İzmir Tabip Odası, işyeri hekimlerinin pandemi döneminde yaşadığı sorunlara ilişkin rapor yayınladı. Hekimlerin salgın hastalık yükü altında tükendiği söylendi
İzmir Tabip Odası, pandemi sürecinde işyeri hekimlerinin yaşadıkları sorunlarla ilgili raporunu kamuoyuyla paylaştı. Salgının kontrol altına alınabilmesi için toplumsal hareketliliğin kısıtlanarak enfeksiyon zincirinin kırılmasının zorunlu olduğu vurgulanan açıklamada, “Birçok sektörde üretime aynı hızla devam edilmek istenmesi nedeniyle kısıtlamalar eğlence sektörü, kişisel bakım sektörü, eğitim gibi alanlarda yapılmıştır. Aralıksız çalışmaya devam eden sektörlerde, çalışanların sağlığını korumak ve salgının yayılmasını engellemek işyeri hekimlerine kalmıştır. Halihazırda özlük hakları, çalışma koşulları ve çalışma süreleri (işçi başına ayrılması öngörülen süre) kendilerinden beklenen görev ve sorumluluklar karşısında yetersiz olan işyeri hekimleri pandemi yükü altında tükenmektedirler” ifadelerine yer verildi.
Raporda pandemi sürecinde işyeri hekimliği uygulamasında yaşanan sorunlar şöyle sıralandı:
“* Sağlık Bakanlığının rehberinde işyerlerinde Kovid-19 salgınının nasıl yönetileceği ile ilgili mevcut yönergeler işyeri hekimleri için yeterli olmamıştır.
* Sağlık Bakanlığı’nın temaslı/yakın temaslı tanımlamaları karışıklığa neden olmuştur. Kimlerin karantinaya alınacağı kararında zorlanılmıştır.
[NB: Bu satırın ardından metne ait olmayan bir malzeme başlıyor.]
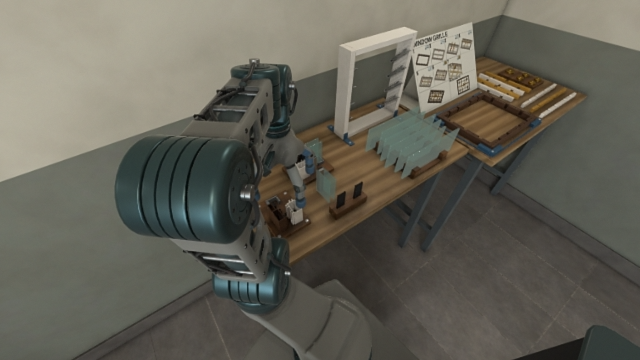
* Tedavi sonrası işe dönen hastaların tamamen iyileşip iyileşmediği Sağlık Bakanlığı Rehberi tarafından semptom takibine dayandırılmıştır. İşyerlerinin negatif test sonucu istemesi, kaosa neden olmuştur.
* İşyeri hekimlerinin 2 günden fazla rapor verememesi, takipte zorluğa neden olmuş, çalışanların raporları için zaten iş yükü fazla olan sağlık kurumlarının iş yükünü artırmıştır.
* Filyasyon çalışması kapsamında yakın temaslı olduğu düşünülen aile bireyleri HSYS sistemine işlenmektedir. Fakat çalışanın yakın temaslı iş arkadaşlarının bildiriminde sorun yaşanmaktadır. İlçe Sağlık Müdürlükleri işyerlerinin de temas merkezleri olduğunu dikkate almamakta, işyerine filyasyon ekibi göndermemektedir. Bu görevi kurum hekimliği üstlenmiştir.
* İşyeri hekiminin HSYS sistemini görememesi nedeniyle çalışanın beyanı esas alınmış, daha sonra da hasta/temaslıdan yapılan tetkikler istenmiştir. Tetkik sonuçları geç çıktığında çalışılmayan günlerin nasıl adlandırılacağı sorun olmuştur.
* Kovid (+) olan ve tedaviye alınan çalışanların iş kazası kaydı olarak bildirilip bildirilmeyeceği netlik kazanmamış, daha çok yöneticilerin tercihine bırakılmıştır. SGK genelgesi salgında hastalığa yakalanan çalışanların iş kazası geçirmiş olmayacağını karara bağlamıştır.
* Kronik hastalığı olan kamu çalışanları ile ilgili bir düzenleme bulunmasına rağmen çalışma hayatının içinde olan işçiler ile ilgili bir düzenleme bulunmamaktadır.
* Pandeminin yakıcılığı işyeri hekimlerinin tüm zamanını almış, mesleki ve hukuksal olarak yapmakla yükümlü oldukları rutin işler ve periyodik bakımların aksamasına neden olmuştur.”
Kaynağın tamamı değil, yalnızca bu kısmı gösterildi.